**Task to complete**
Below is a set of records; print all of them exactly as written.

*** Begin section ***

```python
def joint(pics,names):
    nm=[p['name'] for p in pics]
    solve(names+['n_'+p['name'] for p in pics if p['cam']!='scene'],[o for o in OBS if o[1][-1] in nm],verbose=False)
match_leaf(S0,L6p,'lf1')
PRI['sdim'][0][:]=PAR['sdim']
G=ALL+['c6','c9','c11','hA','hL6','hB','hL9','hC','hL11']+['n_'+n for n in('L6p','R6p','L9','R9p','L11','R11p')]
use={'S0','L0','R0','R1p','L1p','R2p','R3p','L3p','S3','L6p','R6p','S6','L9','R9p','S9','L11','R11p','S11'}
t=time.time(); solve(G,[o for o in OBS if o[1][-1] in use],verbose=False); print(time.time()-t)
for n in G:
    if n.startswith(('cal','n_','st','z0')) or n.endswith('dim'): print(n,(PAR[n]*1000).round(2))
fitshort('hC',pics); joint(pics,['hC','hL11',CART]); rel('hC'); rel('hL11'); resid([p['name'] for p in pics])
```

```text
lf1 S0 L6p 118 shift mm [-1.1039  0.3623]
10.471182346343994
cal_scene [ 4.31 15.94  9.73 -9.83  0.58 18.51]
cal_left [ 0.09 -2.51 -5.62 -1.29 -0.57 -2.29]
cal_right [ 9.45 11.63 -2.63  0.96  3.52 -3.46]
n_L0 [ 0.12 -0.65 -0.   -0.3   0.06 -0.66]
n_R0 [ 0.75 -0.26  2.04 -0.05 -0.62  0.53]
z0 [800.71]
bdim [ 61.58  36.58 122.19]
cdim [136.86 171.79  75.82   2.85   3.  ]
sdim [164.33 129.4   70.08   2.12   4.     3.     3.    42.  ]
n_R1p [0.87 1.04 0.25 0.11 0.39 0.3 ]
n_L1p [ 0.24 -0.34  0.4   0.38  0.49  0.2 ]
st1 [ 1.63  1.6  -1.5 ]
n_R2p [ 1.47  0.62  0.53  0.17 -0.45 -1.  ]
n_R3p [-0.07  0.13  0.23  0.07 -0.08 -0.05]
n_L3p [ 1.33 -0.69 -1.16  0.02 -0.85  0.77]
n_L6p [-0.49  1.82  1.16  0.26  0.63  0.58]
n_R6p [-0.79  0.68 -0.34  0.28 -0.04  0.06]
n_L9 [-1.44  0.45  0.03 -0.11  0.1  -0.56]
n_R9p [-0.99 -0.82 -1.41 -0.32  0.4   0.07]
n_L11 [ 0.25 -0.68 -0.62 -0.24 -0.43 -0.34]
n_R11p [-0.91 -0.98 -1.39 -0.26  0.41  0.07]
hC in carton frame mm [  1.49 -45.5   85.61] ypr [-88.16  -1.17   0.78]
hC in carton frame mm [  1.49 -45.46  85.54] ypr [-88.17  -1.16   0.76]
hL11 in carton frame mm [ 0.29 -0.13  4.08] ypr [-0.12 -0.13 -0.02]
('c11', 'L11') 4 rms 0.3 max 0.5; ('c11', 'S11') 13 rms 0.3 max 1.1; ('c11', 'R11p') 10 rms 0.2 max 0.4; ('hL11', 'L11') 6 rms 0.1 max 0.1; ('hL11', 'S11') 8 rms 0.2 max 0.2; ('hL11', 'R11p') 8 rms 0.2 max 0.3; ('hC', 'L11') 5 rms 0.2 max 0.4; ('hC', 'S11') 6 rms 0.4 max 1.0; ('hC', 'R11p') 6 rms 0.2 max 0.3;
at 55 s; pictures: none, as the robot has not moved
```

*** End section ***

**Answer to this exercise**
```python
def joint(pics,names):
    nm=[p['name'] for p in pics]
    solve(names+['n_'+p['name'] for p in pics if p['cam']!='scene'],[o for o in OBS if o[1][-1] in nm],verbose=False)
match_leaf(S0,L6p,'lf1')
PRI['sdim'][0][:]=PAR['sdim']
G=ALL+['c6','c9','c11','hA','hL6','hB','hL9','hC','hL11']+['n_'+n for n in('L6p','R6p','L9','R9p','L11','R11p')]
use={'S0','L0','R0','R1p','L1p','R2p','R3p','L3p','S3','L6p','R6p','S6','L9','R9p','S9','L11','R11p','S11'}
t=time.time(); solve(G,[o for o in OBS if o[1][-1] in use],verbose=False); print(time.time()-t)
for n in G:
    if n.startswith(('cal','n_','st','z0')) or n.endswith('dim'): print(n,(PAR[n]*1000).round(2))
fitshort('hC',pics); joint(pics,['hC','hL11',CART]); rel('hC'); rel('hL11'); resid([p['name'] for p in pics])
```

```text
lf1 S0 L6p 118 shift mm [-1.1039  0.3623]
10.471182346343994
cal_scene [ 4.31 15.94  9.73 -9.83  0.58 18.51]
cal_left [ 0.09 -2.51 -5.62 -1.29 -0.57 -2.29]
cal_right [ 9.45 11.63 -2.63  0.96  3.52 -3.46]
n_L0 [ 0.12 -0.65 -0.   -0.3   0.06 -0.66]
n_R0 [ 0.75 -0.26  2.04 -0.05 -0.62  0.53]
z0 [800.71]
bdim [ 61.58  36.58 122.19]
cdim [136.86 171.79  75.82   2.85   3.  ]
sdim [164.33 129.4   70.08   2.12   4.     3.     3.    42.  ]
n_R1p [0.87 1.04 0.25 0.11 0.39 0.3 ]
n_L1p [ 0.24 -0.34  0.4   0.38  0.49  0.2 ]
st1 [ 1.63  1.6  -1.5 ]
n_R2p [ 1.47  0.62  0.53  0.17 -0.45 -1.  ]
n_R3p [-0.07  0.13  0.23  0.07 -0.08 -0.05]
n_L3p [ 1.33 -0.69 -1.16  0.02 -0.85  0.77]
n_L6p [-0.49  1.82  1.16  0.26  0.63  0.58]
n_R6p [-0.79  0.68 -0.34  0.28 -0.04  0.06]
n_L9 [-1.44  0.45  0.03 -0.11  0.1  -0.56]
n_R9p [-0.99 -0.82 -1.41 -0.32  0.4   0.07]
n_L11 [ 0.25 -0.68 -0.62 -0.24 -0.43 -0.34]
n_R11p [-0.91 -0.98 -1.39 -0.26  0.41  0.07]
hC in carton frame mm [  1.49 -45.5   85.61] ypr [-88.16  -1.17   0.78]
hC in carton frame mm [  1.49 -45.46  85.54] ypr [-88.17  -1.16   0.76]
hL11 in carton frame mm [ 0.29 -0.13  4.08] ypr [-0.12 -0.13 -0.02]
('c11', 'L11') 4 rms 0.3 max 0.5; ('c11', 'S11') 13 rms 0.3 max 1.1; ('c11', 'R11p') 10 rms 0.2 max 0.4; ('hL11', 'L11') 6 rms 0.1 max 0.1; ('hL11', 'S11') 8 rms 0.2 max 0.2; ('hL11', 'R11p') 8 rms 0.2 max 0.3; ('hC', 'L11') 5 rms 0.2 max 0.4; ('hC', 'S11') 6 rms 0.4 max 1.0; ('hC', 'R11p') 6 rms 0.2 max 0.3;
at 55 s; pictures: none, as the robot has not moved
```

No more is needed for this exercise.